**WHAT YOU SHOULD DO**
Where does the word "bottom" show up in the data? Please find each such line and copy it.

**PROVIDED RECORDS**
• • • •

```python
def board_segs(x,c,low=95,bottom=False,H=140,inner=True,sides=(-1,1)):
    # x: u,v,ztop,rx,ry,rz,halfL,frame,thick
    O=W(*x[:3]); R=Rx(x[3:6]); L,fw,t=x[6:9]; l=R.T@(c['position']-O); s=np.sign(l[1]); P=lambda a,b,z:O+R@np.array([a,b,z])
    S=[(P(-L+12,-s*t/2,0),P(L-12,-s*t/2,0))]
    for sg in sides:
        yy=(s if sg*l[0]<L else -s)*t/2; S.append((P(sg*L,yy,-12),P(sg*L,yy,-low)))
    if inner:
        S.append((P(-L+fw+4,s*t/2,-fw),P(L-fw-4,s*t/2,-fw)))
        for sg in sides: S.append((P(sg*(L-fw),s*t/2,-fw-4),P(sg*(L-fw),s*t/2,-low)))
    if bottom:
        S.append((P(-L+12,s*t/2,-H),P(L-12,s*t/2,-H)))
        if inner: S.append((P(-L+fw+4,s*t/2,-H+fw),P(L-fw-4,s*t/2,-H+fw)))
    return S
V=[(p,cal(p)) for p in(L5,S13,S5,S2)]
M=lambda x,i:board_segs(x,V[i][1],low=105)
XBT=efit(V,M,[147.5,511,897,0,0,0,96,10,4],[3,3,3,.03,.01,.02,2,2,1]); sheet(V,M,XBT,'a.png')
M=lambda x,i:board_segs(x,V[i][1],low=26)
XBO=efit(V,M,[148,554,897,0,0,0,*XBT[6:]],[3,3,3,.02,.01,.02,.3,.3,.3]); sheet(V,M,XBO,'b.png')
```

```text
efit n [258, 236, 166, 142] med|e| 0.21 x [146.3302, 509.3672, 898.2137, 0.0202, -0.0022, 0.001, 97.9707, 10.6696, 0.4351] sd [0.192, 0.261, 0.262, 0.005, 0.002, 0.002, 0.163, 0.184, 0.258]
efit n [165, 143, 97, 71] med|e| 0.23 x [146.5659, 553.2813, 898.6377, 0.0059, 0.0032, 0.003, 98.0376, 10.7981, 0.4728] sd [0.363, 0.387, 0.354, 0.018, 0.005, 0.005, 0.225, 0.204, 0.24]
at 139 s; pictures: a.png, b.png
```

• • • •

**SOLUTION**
def board_segs(x,c,low=95,bottom=False,H=140,inner=True,sides=(-1,1)):
    if bottom:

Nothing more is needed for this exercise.